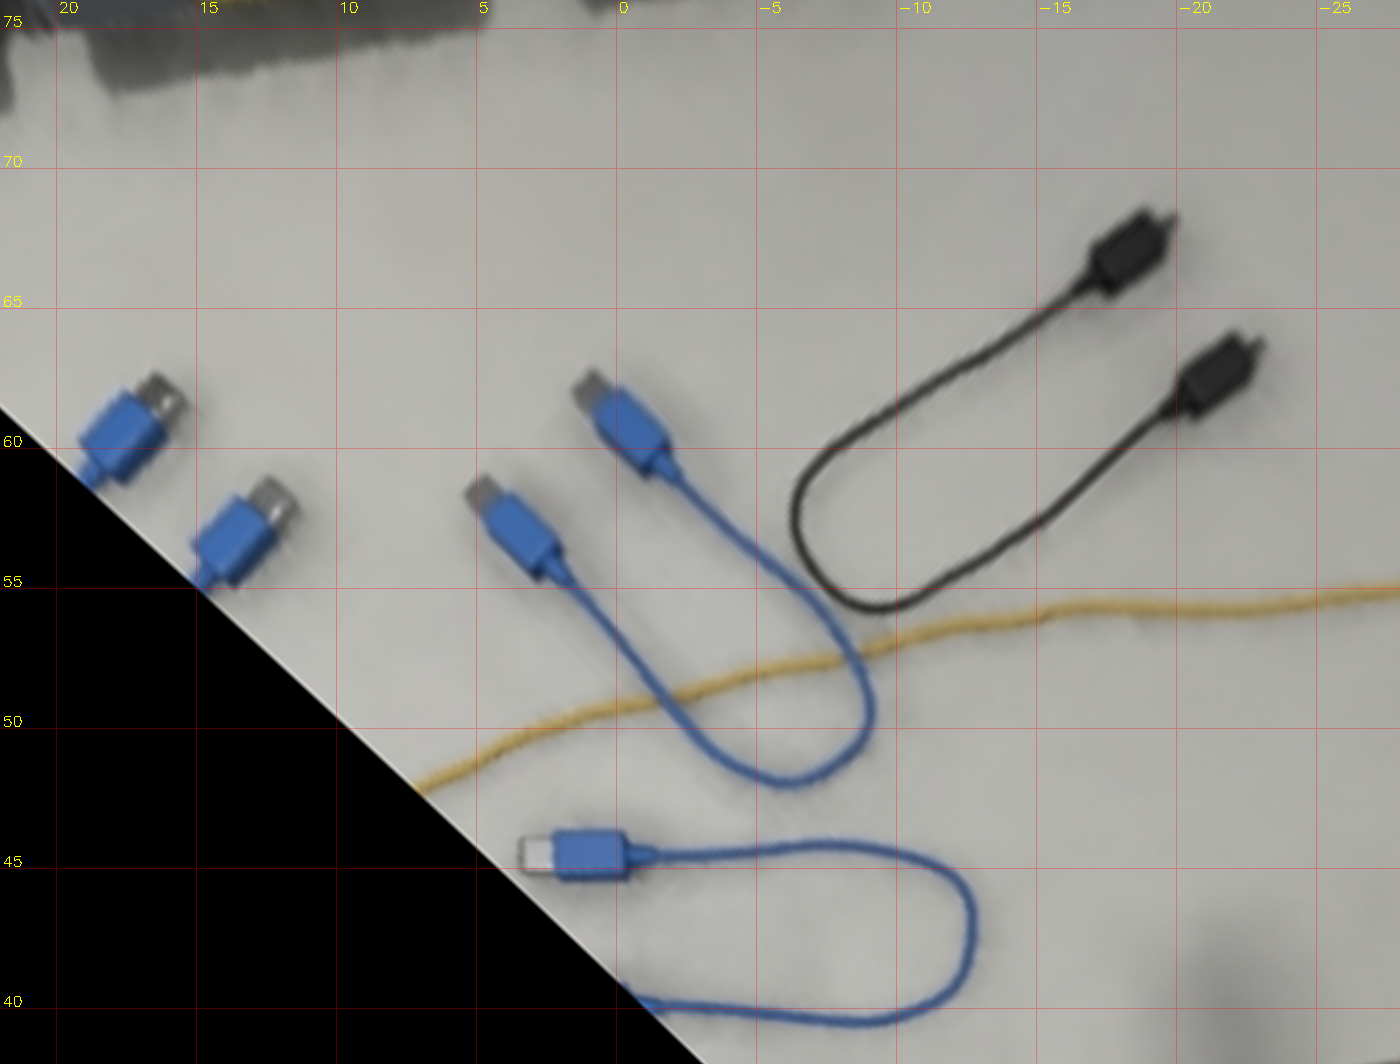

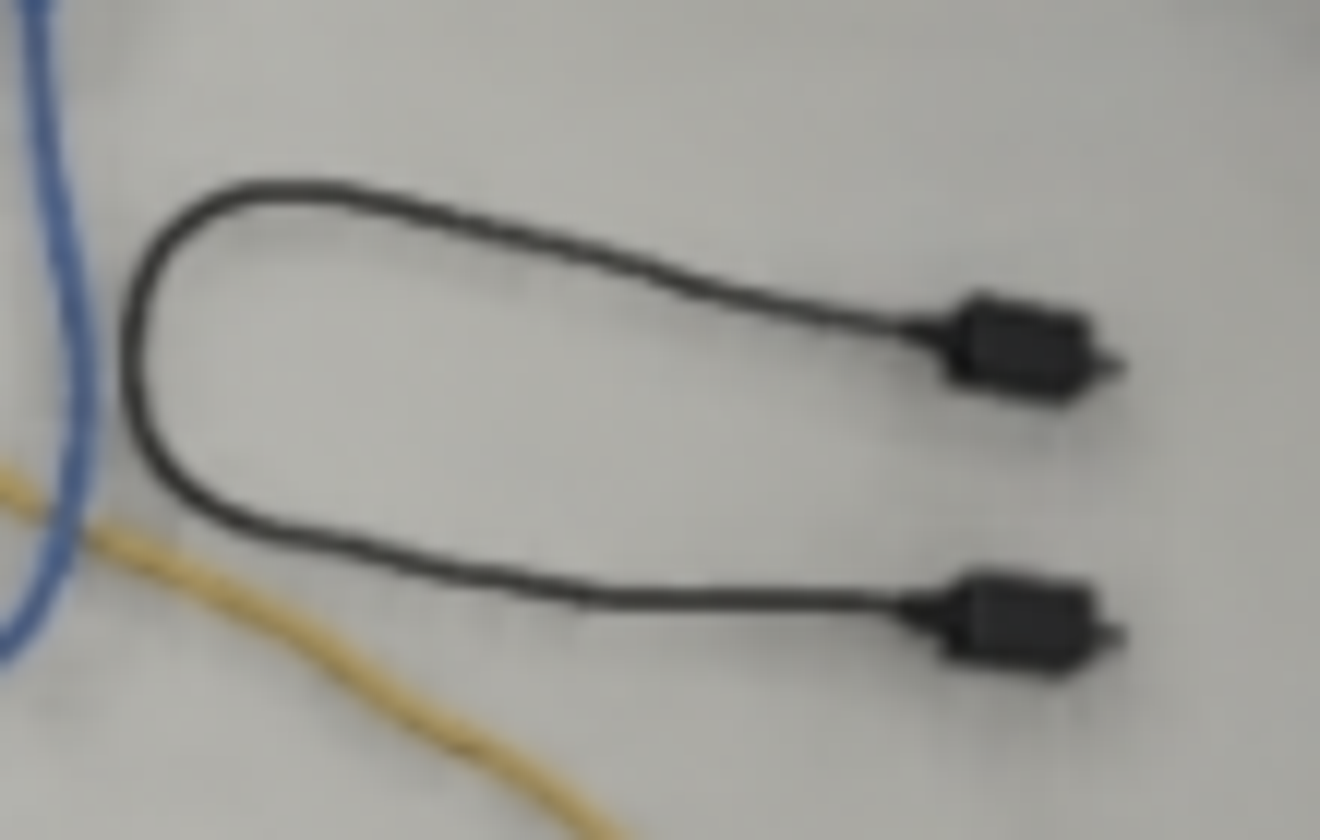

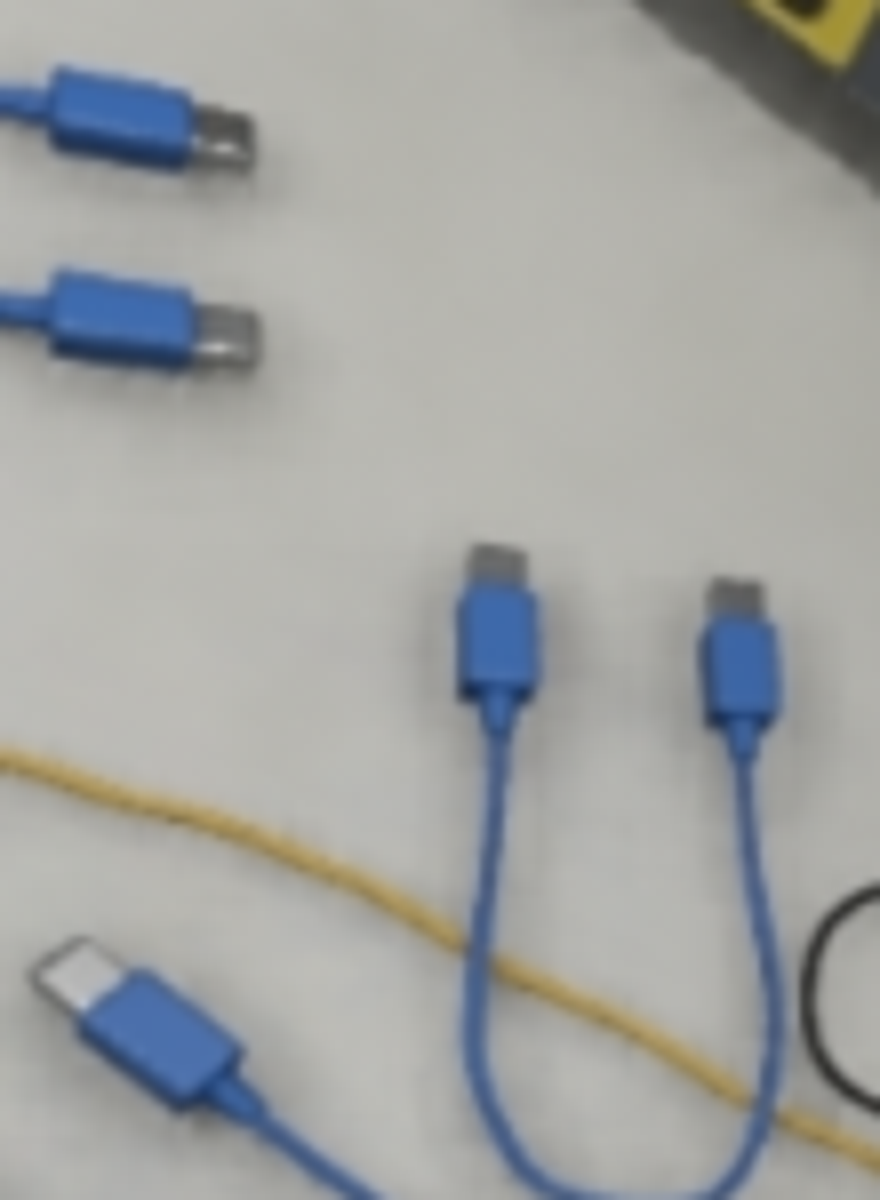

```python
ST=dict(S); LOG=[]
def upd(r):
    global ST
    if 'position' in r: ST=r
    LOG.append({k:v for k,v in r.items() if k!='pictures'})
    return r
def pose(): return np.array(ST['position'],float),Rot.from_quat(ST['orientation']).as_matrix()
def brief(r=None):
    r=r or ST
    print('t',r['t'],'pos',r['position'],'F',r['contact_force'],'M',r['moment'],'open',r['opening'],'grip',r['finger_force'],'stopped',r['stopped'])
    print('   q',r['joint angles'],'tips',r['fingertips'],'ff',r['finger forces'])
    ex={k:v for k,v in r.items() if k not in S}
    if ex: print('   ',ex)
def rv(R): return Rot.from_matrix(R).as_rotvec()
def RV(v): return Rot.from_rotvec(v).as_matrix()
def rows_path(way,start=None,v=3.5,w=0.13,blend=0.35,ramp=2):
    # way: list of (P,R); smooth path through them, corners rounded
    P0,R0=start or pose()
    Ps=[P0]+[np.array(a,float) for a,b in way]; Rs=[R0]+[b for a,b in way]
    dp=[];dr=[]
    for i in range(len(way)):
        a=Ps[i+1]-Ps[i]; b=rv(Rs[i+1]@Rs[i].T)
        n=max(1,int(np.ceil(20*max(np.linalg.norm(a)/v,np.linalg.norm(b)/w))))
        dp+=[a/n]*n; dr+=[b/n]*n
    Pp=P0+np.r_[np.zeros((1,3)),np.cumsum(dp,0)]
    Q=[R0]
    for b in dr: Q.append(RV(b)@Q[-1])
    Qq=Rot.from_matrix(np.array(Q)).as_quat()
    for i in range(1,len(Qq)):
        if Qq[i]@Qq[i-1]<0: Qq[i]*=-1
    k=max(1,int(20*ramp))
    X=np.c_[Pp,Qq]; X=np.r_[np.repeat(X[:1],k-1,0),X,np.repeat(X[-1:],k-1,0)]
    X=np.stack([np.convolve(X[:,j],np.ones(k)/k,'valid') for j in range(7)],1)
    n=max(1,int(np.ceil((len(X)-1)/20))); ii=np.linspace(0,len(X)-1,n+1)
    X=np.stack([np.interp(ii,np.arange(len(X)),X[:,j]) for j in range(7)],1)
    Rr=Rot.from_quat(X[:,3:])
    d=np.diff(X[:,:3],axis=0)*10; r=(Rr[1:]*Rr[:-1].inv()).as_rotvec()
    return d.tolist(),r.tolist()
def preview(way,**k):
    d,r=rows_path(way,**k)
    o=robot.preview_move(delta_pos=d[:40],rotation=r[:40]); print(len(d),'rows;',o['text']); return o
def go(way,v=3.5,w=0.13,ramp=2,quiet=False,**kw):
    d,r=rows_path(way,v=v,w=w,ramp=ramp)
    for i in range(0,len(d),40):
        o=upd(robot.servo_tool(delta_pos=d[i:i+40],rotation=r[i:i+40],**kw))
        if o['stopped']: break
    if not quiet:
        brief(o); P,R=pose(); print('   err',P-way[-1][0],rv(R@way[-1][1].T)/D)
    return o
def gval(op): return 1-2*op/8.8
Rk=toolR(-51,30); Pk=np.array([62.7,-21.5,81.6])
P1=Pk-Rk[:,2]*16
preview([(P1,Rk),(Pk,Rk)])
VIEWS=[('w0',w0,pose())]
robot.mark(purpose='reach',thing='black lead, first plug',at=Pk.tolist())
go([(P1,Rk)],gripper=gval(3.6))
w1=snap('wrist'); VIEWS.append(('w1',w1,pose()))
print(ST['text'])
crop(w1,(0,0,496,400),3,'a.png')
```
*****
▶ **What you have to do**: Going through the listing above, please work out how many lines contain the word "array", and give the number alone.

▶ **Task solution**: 4